In very simple terms, the words “general purpose” refer to a machine that’s Turing-complete. Moreover, that term only refers to a machine’s relation to other machines, not to being able to do the washing up or take the dog for a walk.
A machine (or something purely abstract) is said to be Turing-complete if it can be used to simulate any Turing machine. Thus, this refers to a machine understanding, decoding or simply recognising other machines — and, more importantly, working on — or with — their rules, algorithms, data, etc. This is technically expressed in terms of Turing equivalence. Thus:
Two computers P and Q are called equivalent if P can simulate Q and Q can simulate P.
Charles Babbage
The interest in general-purpose computers dates back to the work and designs of Charles Babbage. So it’s here that Babbage’s “difference engine” and “analytical engine” need to be discussed.

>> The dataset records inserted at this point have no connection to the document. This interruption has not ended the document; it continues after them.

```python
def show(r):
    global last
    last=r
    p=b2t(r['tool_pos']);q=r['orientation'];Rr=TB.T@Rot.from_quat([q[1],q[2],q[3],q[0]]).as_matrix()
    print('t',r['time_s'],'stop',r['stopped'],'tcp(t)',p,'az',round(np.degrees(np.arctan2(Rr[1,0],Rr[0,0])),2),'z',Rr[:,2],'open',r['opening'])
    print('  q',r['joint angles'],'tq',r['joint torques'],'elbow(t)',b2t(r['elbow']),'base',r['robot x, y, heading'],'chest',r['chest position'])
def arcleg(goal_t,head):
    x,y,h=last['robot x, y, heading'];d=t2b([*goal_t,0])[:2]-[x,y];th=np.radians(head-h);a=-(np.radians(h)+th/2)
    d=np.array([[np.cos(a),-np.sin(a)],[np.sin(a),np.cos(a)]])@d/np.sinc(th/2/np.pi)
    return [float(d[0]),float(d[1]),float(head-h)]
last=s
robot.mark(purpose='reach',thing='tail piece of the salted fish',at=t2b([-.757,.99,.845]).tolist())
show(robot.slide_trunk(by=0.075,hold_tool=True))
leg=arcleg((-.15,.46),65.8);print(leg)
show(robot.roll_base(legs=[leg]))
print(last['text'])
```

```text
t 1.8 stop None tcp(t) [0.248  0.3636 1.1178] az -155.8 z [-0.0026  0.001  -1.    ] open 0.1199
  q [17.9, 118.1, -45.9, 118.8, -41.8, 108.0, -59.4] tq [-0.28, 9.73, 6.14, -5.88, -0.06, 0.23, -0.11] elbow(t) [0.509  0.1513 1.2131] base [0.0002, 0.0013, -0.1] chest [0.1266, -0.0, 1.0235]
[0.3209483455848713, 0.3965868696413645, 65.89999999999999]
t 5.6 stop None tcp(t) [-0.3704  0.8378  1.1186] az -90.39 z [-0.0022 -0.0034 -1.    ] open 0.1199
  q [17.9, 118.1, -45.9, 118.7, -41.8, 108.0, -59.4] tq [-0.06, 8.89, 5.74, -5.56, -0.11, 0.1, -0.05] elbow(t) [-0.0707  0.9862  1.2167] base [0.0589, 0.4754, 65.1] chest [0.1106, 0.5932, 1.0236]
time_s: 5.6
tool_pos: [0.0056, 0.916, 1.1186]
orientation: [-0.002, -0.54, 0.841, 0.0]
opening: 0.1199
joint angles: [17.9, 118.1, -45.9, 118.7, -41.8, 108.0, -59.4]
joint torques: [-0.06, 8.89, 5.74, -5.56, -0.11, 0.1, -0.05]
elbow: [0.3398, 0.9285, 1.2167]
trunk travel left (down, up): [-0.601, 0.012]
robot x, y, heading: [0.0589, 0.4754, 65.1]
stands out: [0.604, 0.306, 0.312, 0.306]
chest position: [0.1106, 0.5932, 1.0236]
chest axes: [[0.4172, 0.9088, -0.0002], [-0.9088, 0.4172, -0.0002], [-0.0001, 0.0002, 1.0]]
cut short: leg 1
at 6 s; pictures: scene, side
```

The analytical engine was a proposed computer (or engine) designed by English mathematician Charles Babbage. He first described it in 1837 as the successor to his own difference engine, which was a design (i.e., not a concrete thing) for a mechanical calculator.
The historian of computing, Doron Swade, states that the analytical engine
“is a general-purpose computational engine [which] embodies [ ] almost every single significant logical feature of the modern digital computer”.
[See note.]
The difference engine, on the other hand, dealt with “something specific that has a fixed set of functions”.
The analytical engine was general purpose because “it was meant to be programmable, and it would automatically execute multiplication, division, subtraction and addition”.
In terms of the title of this essay: it can be seen here that we’re still dealing with numbers when it comes to the difference engine. Or, more accurately, we’re dealing with arithmetic. Clearly, a machine that deals exclusively with numbers (or arithmetical operations) cannot be “all purpose”. So the advance here is to use numbers to deal with… all purposes. Or, more widely, to use symbols to deal with all purposes. (Numbers and symbols as they are instantiated within “engines”, machines or computers.)
Ada Lovelace
An historical account of the difference between the difference engine and the analytical engine may be of help here. The following paragraph is Doran Swade on that subject as it relates to Ada Lovelace:
“[ ] For those years [in the late 1930 and early 1940s], John Fuegi suggested, there is no evidence that the first machines were moving beyond the difference machine in the way Lovelace’s notes move beyond. They were still continuing with calculation, as though they had gone back to the difference engine rather than the analytical engine. After that it is hard to define historically when computers moved from calculating, say, the simple trajectories of artillery shells and mathematics to general-purpose computing.”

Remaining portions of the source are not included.